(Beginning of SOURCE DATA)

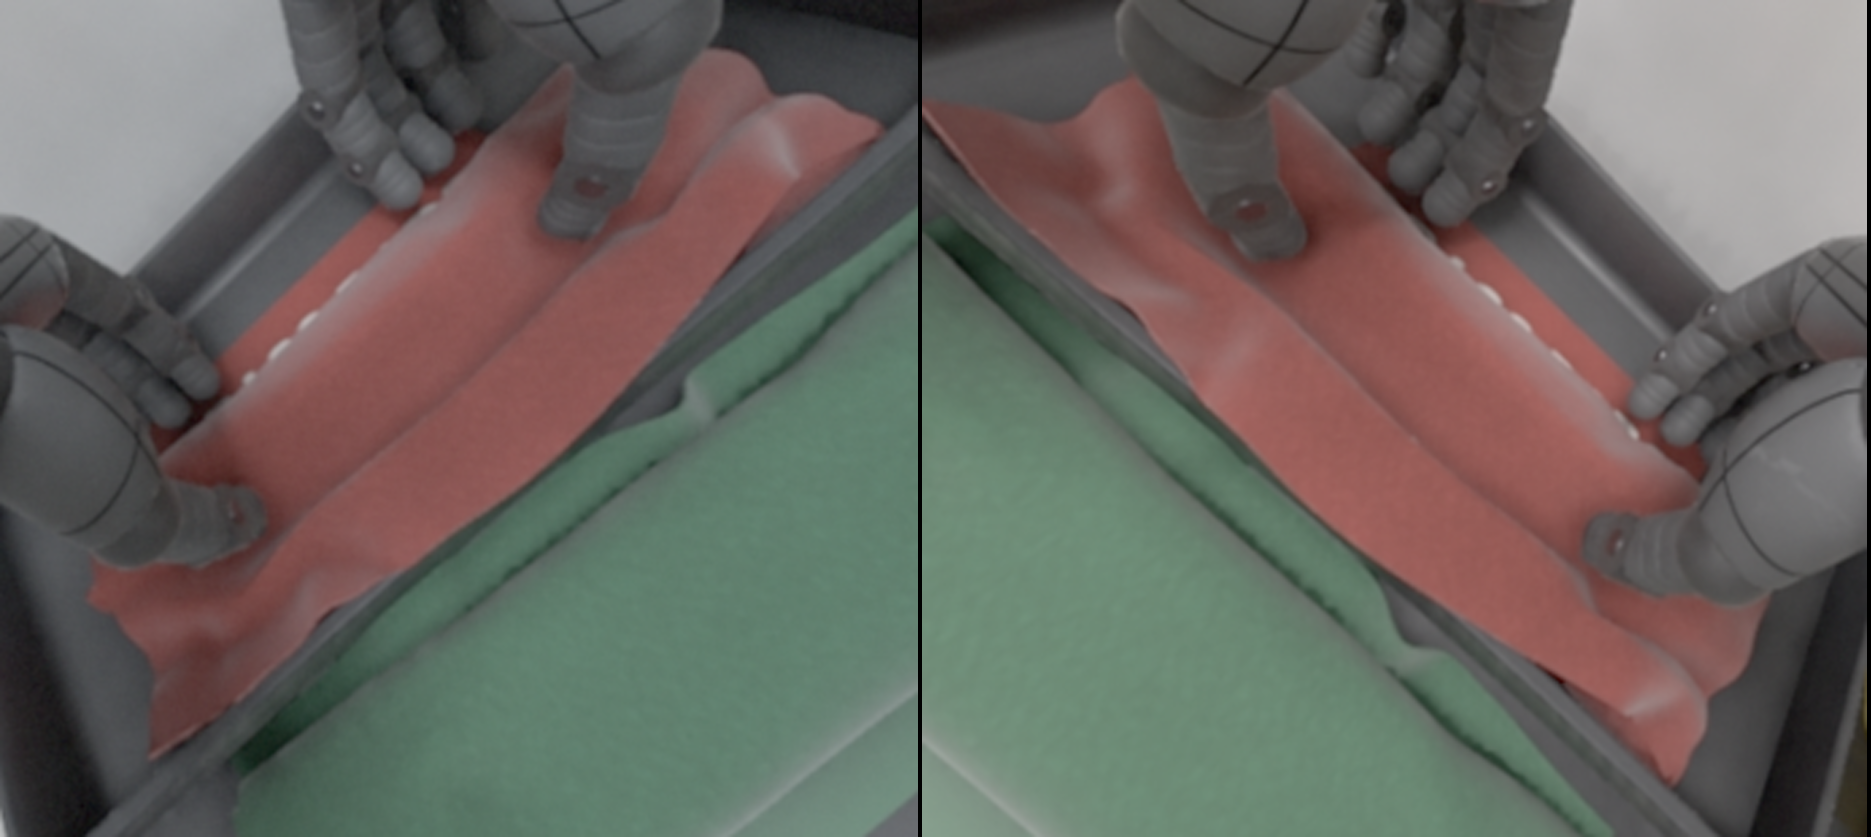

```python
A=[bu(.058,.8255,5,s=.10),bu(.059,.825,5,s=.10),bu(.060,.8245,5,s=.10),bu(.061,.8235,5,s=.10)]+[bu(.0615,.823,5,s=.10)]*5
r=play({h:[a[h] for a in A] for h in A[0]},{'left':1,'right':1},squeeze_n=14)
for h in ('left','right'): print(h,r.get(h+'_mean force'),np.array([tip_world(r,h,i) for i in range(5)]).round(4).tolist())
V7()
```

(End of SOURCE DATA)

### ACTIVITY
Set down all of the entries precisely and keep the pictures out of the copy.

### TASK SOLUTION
```python
A=[bu(.058,.8255,5,s=.10),bu(.059,.825,5,s=.10),bu(.060,.8245,5,s=.10),bu(.061,.8235,5,s=.10)]+[bu(.0615,.823,5,s=.10)]*5
r=play({h:[a[h] for a in A] for h in A[0]},{'left':1,'right':1},squeeze_n=14)
for h in ('left','right'): print(h,r.get(h+'_mean force'),np.array([tip_world(r,h,i) for i in range(5)]).round(4).tolist())
V7()
```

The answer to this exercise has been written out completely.